On average, women retire with $92,000 less in their super funds than their male counterparts, which results in 90 per cent of women not having enough in their superannuation funds to fund their retirement. For one in three women the outlook is even bleaker; they retire with no super at all.

The Super Sorter Power Hour aims to encourage woman to take control of their super by taking an hour to review their super and to take steps to redress the balance in their individual super funds. Of course, it’s important that the process is repeated roughly every month to help them stay on top of the situation.

During the hour, ASFA recommends:

  1. Checking super balances – by getting into the habit of regularly checking the amount that is held in super, and the level of insurance premiums being paid, women are more likely to be able to maximise their savings. Investment options should also be reviewed but this may require the assistance of a qualified financial advisor.
  2. Combining super accounts – having just one super account will minimise fees paid, as well as being easier to track. While rolling over super accounts is definitely worth it over the long term, it is equally important to ensure you choose the correct super fund to hold your money. For details of the best performing super funds and fees charged, visit SuperRatings.com.au.
  3. Planning to save more – even just a few extra dollars each week can make a considerable difference over a woman’s working life.

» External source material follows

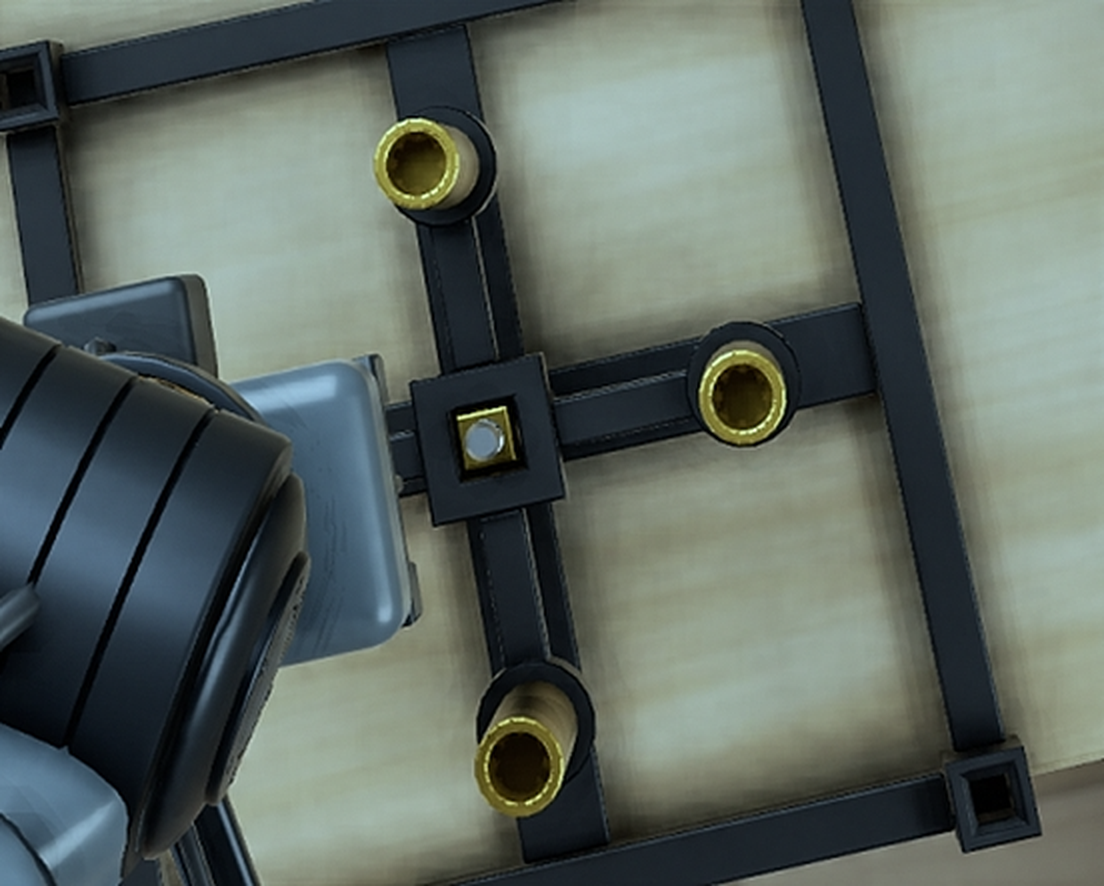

Given that women not only earn less than male counterparts, but can also have a disjointed and patchy work history, there are certain legislative issues that can be made to properly address the issue. ASFA recommends:

  1. Removing the $450 per month threshold for the Superannuation Guarantee would means that women who work part time or hold a casual position would stop missing out on vital employer contributions.
  2. Applying the Superannuation Guarantee to income support payments will mean that women don’t miss out when they take a break to raise a family.
  3. Changing the Anti-Discrimination Act to allow women to receive more employer superannuation contribution to help close the super gap.